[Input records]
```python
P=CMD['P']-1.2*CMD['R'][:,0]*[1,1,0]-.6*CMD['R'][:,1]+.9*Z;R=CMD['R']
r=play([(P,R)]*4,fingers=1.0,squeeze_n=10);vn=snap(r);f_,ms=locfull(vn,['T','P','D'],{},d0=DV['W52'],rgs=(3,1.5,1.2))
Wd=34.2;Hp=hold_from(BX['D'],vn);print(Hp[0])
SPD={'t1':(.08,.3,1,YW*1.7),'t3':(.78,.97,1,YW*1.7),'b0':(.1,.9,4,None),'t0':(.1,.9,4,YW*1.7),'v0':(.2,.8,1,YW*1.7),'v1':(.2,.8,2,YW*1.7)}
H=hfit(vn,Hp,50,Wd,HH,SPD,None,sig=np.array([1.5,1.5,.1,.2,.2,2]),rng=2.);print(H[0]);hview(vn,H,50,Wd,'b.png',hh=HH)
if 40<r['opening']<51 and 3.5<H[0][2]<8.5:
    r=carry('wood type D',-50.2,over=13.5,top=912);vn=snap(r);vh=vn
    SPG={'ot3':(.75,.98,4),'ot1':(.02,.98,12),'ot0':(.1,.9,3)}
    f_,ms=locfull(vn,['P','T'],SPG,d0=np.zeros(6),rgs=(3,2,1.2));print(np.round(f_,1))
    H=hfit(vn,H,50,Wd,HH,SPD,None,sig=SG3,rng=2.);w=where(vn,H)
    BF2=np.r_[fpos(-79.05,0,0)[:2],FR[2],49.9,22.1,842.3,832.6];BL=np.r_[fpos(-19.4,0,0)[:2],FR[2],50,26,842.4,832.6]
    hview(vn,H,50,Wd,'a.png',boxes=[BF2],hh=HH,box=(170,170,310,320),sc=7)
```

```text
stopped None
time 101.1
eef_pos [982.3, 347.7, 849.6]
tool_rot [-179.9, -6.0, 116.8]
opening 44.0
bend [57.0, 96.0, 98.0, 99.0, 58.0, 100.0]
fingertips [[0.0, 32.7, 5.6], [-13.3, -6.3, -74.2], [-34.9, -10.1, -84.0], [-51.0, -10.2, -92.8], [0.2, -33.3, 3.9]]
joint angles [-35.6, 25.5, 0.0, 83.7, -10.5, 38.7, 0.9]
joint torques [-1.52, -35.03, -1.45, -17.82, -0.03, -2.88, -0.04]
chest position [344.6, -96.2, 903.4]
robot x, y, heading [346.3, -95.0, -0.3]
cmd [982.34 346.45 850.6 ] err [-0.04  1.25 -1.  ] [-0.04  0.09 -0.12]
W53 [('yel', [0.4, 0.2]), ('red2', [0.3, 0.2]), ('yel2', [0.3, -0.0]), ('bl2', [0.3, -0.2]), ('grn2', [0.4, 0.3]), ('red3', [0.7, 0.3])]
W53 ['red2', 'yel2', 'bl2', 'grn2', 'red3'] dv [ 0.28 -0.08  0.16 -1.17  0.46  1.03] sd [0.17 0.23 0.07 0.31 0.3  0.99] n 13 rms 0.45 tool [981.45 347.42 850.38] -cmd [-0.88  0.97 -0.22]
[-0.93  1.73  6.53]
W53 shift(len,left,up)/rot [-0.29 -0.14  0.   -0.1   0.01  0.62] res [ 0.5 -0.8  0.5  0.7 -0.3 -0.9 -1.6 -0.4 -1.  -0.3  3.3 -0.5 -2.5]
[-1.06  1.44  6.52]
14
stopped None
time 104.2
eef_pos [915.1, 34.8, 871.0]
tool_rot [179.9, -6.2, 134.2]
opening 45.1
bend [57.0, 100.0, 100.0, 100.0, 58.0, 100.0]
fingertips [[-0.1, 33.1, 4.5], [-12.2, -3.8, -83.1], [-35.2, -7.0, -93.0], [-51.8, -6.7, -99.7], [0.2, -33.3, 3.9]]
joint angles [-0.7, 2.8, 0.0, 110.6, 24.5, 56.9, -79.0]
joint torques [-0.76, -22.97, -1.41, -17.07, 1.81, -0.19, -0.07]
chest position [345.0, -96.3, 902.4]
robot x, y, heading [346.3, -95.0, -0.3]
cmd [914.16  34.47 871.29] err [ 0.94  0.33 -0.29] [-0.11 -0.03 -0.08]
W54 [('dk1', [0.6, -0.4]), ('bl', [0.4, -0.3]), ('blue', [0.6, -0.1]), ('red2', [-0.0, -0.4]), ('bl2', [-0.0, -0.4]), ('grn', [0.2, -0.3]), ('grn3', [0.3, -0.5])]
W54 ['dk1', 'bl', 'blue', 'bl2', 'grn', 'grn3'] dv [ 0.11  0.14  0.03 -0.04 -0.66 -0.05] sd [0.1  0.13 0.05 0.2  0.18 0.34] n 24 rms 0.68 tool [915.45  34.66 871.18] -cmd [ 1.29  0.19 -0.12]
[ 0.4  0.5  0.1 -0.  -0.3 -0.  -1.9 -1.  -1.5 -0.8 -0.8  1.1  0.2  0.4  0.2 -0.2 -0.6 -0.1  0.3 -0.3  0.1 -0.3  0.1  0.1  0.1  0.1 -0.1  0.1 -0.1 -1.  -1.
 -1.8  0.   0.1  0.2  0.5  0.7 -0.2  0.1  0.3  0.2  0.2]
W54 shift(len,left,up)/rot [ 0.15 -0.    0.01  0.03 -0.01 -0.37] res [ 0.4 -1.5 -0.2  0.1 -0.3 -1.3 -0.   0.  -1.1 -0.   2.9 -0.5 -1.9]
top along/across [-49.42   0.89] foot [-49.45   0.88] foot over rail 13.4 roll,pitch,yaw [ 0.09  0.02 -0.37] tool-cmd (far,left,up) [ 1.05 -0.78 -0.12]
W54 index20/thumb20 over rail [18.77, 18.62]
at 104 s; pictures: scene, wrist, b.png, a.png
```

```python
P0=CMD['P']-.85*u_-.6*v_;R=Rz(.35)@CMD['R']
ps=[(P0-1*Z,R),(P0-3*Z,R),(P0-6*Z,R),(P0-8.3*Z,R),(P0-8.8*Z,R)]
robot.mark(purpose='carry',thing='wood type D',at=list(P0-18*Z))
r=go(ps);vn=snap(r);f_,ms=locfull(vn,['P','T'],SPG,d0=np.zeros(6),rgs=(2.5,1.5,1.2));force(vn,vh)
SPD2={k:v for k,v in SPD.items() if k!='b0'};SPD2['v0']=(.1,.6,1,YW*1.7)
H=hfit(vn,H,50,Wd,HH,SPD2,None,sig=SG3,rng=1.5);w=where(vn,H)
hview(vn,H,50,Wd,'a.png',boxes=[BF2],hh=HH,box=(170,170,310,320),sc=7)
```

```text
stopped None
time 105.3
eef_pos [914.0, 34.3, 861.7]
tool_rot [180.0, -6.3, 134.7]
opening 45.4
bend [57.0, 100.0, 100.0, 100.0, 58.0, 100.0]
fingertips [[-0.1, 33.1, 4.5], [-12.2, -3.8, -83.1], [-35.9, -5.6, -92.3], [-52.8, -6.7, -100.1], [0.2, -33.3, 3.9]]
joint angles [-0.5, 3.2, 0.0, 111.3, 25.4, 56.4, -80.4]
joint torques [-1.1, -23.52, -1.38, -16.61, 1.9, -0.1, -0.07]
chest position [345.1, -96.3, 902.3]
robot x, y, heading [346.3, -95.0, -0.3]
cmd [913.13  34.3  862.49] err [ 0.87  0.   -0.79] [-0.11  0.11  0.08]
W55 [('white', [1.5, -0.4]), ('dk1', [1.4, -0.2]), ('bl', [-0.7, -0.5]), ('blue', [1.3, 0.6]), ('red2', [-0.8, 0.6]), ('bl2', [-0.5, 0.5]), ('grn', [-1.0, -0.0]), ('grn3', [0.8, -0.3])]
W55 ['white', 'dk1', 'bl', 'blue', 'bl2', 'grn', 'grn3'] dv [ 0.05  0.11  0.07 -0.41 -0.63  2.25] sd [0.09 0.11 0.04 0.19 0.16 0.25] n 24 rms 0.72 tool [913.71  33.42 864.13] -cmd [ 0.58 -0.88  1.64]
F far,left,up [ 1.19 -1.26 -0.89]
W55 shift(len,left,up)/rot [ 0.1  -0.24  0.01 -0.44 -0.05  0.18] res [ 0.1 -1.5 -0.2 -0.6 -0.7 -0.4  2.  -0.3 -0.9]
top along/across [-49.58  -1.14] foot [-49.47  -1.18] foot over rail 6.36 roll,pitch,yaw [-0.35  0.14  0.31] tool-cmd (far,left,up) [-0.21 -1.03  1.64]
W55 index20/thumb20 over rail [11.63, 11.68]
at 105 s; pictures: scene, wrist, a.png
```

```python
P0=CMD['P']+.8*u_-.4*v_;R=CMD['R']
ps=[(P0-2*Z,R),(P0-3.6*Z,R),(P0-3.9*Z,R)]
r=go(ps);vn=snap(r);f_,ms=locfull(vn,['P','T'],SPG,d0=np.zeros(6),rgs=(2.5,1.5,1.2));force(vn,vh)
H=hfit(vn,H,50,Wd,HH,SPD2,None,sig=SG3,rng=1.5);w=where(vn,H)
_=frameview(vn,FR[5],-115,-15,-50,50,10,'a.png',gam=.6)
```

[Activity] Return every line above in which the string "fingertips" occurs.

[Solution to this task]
fingertips [[0.0, 32.7, 5.6], [-13.3, -6.3, -74.2], [-34.9, -10.1, -84.0], [-51.0, -10.2, -92.8], [0.2, -33.3, 3.9]]
fingertips [[-0.1, 33.1, 4.5], [-12.2, -3.8, -83.1], [-35.2, -7.0, -93.0], [-51.8, -6.7, -99.7], [0.2, -33.3, 3.9]]
fingertips [[-0.1, 33.1, 4.5], [-12.2, -3.8, -83.1], [-35.9, -5.6, -92.3], [-52.8, -6.7, -100.1], [0.2, -33.3, 3.9]]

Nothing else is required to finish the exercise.